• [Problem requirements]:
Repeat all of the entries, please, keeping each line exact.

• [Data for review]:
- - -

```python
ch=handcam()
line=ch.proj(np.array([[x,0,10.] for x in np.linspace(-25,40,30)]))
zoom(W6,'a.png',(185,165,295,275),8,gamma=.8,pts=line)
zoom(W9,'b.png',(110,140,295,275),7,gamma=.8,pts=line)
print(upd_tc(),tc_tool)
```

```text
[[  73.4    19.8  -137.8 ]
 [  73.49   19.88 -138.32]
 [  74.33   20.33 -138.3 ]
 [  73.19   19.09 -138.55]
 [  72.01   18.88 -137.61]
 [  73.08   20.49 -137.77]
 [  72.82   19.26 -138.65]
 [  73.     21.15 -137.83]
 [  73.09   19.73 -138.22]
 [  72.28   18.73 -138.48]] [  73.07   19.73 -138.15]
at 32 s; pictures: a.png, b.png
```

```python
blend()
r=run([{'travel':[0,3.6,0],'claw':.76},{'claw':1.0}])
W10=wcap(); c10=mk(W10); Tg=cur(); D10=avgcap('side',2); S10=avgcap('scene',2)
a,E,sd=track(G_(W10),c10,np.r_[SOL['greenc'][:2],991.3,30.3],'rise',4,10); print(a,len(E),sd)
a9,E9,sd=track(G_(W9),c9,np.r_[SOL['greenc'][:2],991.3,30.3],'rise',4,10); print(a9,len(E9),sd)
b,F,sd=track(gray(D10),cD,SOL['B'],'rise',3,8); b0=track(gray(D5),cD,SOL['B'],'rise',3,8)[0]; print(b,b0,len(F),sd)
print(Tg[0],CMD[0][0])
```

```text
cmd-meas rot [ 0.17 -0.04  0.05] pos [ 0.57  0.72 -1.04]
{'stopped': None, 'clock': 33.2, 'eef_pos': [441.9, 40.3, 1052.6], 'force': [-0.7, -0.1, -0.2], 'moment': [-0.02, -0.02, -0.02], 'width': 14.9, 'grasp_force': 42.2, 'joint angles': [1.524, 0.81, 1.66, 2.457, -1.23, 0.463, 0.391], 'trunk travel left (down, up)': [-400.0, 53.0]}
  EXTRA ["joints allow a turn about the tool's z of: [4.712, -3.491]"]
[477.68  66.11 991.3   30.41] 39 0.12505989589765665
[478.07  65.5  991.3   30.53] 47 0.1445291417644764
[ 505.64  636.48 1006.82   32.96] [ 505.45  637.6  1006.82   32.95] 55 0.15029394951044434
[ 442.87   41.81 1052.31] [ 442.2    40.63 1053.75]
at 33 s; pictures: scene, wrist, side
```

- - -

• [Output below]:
```python
ch=handcam()
line=ch.proj(np.array([[x,0,10.] for x in np.linspace(-25,40,30)]))
zoom(W6,'a.png',(185,165,295,275),8,gamma=.8,pts=line)
zoom(W9,'b.png',(110,140,295,275),7,gamma=.8,pts=line)
print(upd_tc(),tc_tool)
```

```text
[[  73.4    19.8  -137.8 ]
 [  73.49   19.88 -138.32]
 [  74.33   20.33 -138.3 ]
 [  73.19   19.09 -138.55]
 [  72.01   18.88 -137.61]
 [  73.08   20.49 -137.77]
 [  72.82   19.26 -138.65]
 [  73.     21.15 -137.83]
 [  73.09   19.73 -138.22]
 [  72.28   18.73 -138.48]] [  73.07   19.73 -138.15]
at 32 s; pictures: a.png, b.png
```

```python
blend()
r=run([{'travel':[0,3.6,0],'claw':.76},{'claw':1.0}])
W10=wcap(); c10=mk(W10); Tg=cur(); D10=avgcap('side',2); S10=avgcap('scene',2)
a,E,sd=track(G_(W10),c10,np.r_[SOL['greenc'][:2],991.3,30.3],'rise',4,10); print(a,len(E),sd)
a9,E9,sd=track(G_(W9),c9,np.r_[SOL['greenc'][:2],991.3,30.3],'rise',4,10); print(a9,len(E9),sd)
b,F,sd=track(gray(D10),cD,SOL['B'],'rise',3,8); b0=track(gray(D5),cD,SOL['B'],'rise',3,8)[0]; print(b,b0,len(F),sd)
print(Tg[0],CMD[0][0])
```

```text
cmd-meas rot [ 0.17 -0.04  0.05] pos [ 0.57  0.72 -1.04]
{'stopped': None, 'clock': 33.2, 'eef_pos': [441.9, 40.3, 1052.6], 'force': [-0.7, -0.1, -0.2], 'moment': [-0.02, -0.02, -0.02], 'width': 14.9, 'grasp_force': 42.2, 'joint angles': [1.524, 0.81, 1.66, 2.457, -1.23, 0.463, 0.391], 'trunk travel left (down, up)': [-400.0, 53.0]}
  EXTRA ["joints allow a turn about the tool's z of: [4.712, -3.491]"]
[477.68  66.11 991.3   30.41] 39 0.12505989589765665
[478.07  65.5  991.3   30.53] 47 0.1445291417644764
[ 505.64  636.48 1006.82   32.96] [ 505.45  637.6  1006.82   32.95] 55 0.15029394951044434
[ 442.87   41.81 1052.31] [ 442.2    40.63 1053.75]
at 33 s; pictures: scene, wrist, side
```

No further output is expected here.